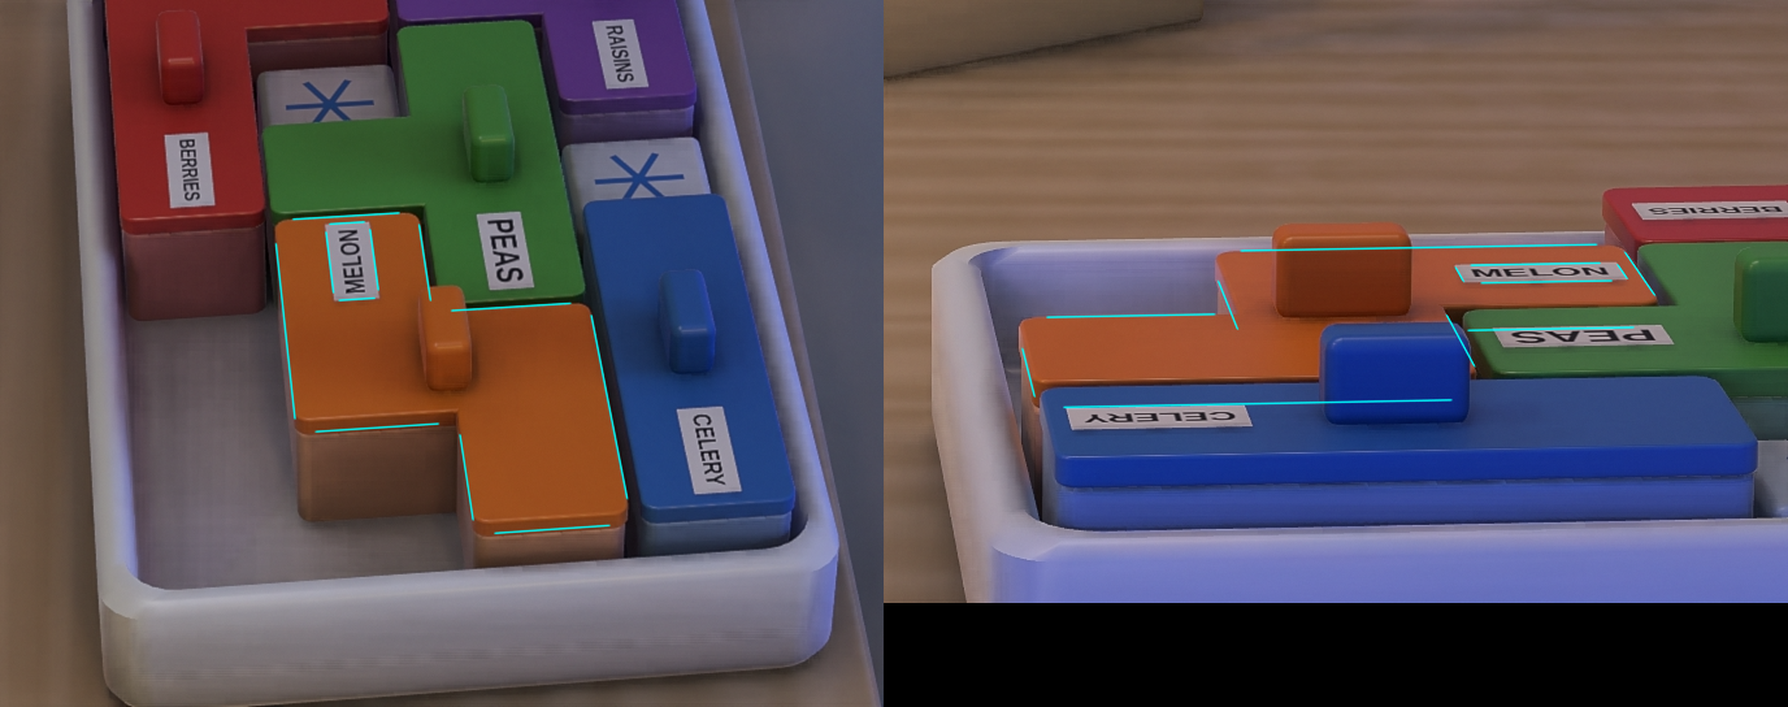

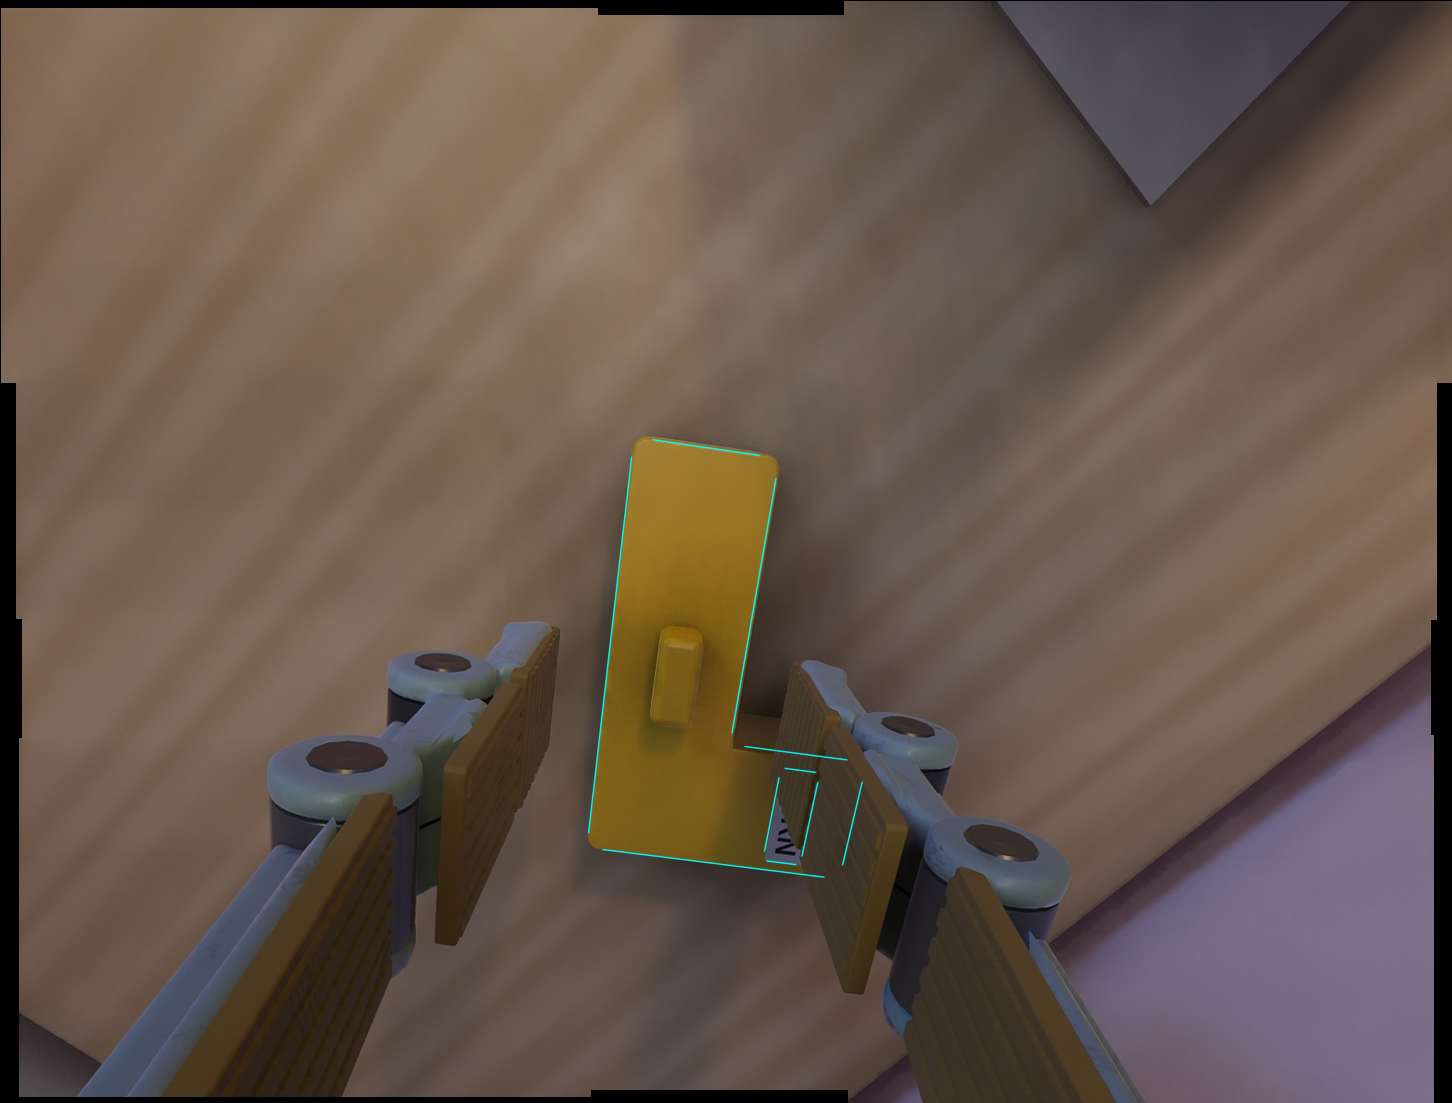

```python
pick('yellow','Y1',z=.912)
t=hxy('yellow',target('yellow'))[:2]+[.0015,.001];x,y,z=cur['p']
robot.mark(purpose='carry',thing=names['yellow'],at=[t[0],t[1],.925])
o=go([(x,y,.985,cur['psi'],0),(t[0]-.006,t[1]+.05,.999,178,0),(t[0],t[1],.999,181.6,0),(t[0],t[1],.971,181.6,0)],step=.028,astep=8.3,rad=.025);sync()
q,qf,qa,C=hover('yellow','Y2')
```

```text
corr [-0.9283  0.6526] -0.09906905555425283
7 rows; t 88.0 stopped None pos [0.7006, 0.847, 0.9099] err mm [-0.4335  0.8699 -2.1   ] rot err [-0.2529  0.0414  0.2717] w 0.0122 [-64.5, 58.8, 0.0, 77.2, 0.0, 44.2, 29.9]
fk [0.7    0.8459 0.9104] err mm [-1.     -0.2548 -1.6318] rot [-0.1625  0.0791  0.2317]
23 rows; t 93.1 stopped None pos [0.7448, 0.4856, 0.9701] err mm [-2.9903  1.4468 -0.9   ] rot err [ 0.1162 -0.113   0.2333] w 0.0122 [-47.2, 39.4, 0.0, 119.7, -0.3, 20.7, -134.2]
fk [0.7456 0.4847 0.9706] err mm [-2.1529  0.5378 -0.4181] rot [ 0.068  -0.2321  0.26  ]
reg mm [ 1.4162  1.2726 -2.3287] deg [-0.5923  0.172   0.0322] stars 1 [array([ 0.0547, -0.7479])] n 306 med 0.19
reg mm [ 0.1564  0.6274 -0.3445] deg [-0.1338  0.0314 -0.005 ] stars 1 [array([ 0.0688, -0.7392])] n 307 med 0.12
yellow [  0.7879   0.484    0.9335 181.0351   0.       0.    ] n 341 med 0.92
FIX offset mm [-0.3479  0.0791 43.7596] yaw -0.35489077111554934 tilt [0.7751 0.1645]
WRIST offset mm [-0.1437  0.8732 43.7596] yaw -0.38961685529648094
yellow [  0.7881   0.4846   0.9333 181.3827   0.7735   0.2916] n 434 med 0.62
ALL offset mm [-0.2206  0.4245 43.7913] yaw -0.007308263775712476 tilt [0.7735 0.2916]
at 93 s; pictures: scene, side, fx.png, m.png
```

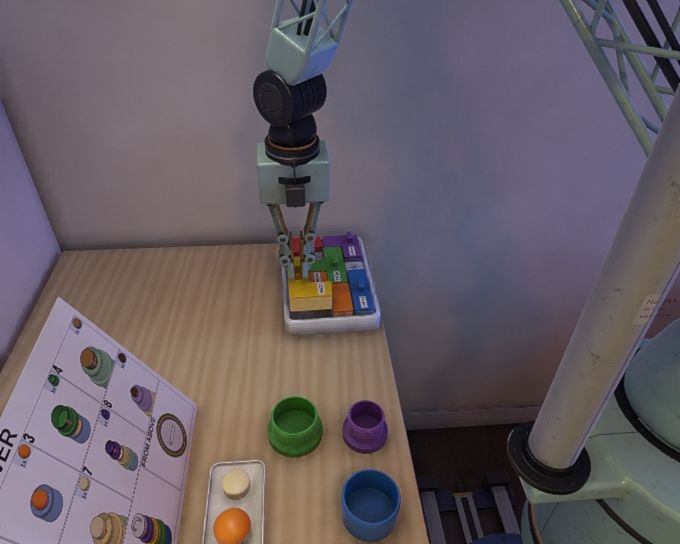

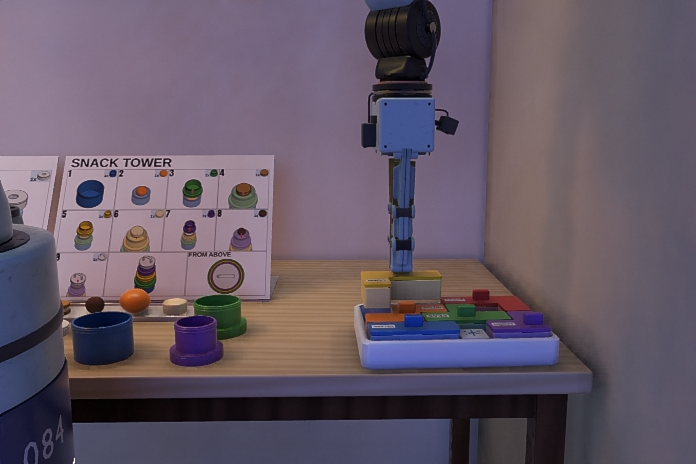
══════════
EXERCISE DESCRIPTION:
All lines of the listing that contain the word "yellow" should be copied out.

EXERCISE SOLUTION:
pick('yellow','Y1',z=.912)
t=hxy('yellow',target('yellow'))[:2]+[.0015,.001];x,y,z=cur['p']
robot.mark(purpose='carry',thing=names['yellow'],at=[t[0],t[1],.925])
q,qf,qa,C=hover('yellow','Y2')
yellow [  0.7879   0.484    0.9335 181.0351   0.       0.    ] n 341 med 0.92
yellow [  0.7881   0.4846   0.9333 181.3827   0.7735   0.2916] n 434 med 0.62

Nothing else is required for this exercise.